I push where I can and continue to walk when I think it smart. The walking mostly included deep drift sections or areas where I’m not really getting a good purchase in the snow to be running. I’m trying not to waste my energy. I do realize however that at one point, my pace has sunk back below 15 minute miles. I knew my 2nd loop would only be a few minutes longer than loop 1. Really all I could ask for in a race like this. Then, after Devil’s Loop, I hear something ahead and realize, I’ve caught someone. I got into Pac Man Mode.
Reeling it in
I quickly realize that it’s not Nico that I’ve caught but another runner. The same young man whom was hunched over with his hands on his knees 1 mile into the race, having blown up. He looks exhausted now. He is walking the uphills in a very sluggish manny. He’s a bit sideways in his stance, dragging his feet through the snow, just… tired. When he crests the top of the hill and breaks into a run and, I know if I want to pass him with a mile or 2 left, I need to follow closely. As I start running, I recognize that I’ve got more energy than him, so I just hang back and wait for him to be ready to step aside. He does, I move on past, and now.. I’m in 4th. My next thought it, “now where is Nico?”

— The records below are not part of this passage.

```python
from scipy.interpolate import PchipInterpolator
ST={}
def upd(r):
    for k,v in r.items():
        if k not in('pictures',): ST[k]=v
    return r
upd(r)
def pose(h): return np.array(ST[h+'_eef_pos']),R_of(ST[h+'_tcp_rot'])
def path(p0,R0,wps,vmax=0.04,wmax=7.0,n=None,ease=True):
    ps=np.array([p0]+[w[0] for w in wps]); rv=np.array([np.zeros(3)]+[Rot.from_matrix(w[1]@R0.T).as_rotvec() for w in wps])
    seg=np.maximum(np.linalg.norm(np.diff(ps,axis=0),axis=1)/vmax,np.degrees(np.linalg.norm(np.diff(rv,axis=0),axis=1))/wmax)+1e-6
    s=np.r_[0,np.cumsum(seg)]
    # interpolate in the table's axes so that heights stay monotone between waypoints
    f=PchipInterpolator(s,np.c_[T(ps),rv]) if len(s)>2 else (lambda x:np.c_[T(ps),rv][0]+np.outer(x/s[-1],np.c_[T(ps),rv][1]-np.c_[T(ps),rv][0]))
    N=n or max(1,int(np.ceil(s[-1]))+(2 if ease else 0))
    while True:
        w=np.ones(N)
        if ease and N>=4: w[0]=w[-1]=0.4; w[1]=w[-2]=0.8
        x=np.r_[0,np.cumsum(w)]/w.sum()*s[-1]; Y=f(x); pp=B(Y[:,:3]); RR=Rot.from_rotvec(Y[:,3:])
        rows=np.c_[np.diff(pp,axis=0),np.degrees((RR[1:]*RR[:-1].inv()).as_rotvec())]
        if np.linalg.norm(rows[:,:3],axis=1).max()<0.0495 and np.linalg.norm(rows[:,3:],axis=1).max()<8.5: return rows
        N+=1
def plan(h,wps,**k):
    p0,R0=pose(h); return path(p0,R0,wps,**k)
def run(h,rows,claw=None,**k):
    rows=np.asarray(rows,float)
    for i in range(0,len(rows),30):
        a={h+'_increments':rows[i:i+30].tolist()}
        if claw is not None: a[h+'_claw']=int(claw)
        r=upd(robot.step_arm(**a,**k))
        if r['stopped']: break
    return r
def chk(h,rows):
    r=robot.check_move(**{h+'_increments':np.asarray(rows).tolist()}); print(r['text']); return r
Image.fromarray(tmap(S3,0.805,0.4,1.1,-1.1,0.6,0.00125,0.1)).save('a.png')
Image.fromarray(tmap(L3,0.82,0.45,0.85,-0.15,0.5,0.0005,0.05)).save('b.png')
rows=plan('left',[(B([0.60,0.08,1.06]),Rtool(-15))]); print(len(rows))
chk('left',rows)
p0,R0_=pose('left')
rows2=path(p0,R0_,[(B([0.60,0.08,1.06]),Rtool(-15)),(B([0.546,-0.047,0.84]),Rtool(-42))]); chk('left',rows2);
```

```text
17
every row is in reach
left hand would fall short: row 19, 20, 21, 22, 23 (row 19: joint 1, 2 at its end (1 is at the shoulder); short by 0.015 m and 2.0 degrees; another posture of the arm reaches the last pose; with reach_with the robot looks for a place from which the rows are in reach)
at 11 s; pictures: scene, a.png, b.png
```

The final hills are out in the open. As I reach them, I glance across the landscape and see no-one. I know now that Nico has finished, I’ve got about 6-8 minutes to go, and I want to keep the kid I just passed at bay in case he has a sudden burst of adrenaline. I continue going strong, and on the final hill I look back and see no one. I’m euphoric to say the least. It’s been a mighty long time since I’ve performed so well in a race. Just being in 8th after 11 miles was testament to my training regime. I push hard for the finish but not after taking my camera out to get some shots of me smiling on the way in.
I was in 8th place overall after 11 miles, 5th heading out for loop #2 and finished in 4th. My time of 4 Hours and 23 Minutes is now the 9th fastest in the 9 year history of the race. Despite the course having the least, or 2nd least amount, of snow on it in the events history; it was no easy day. I’m truly thankful to have had the opportunity to see how my new diet and the training is coming along against a collection of other runners. My next test is a big one at the Rockin’ K 50 Miler in April.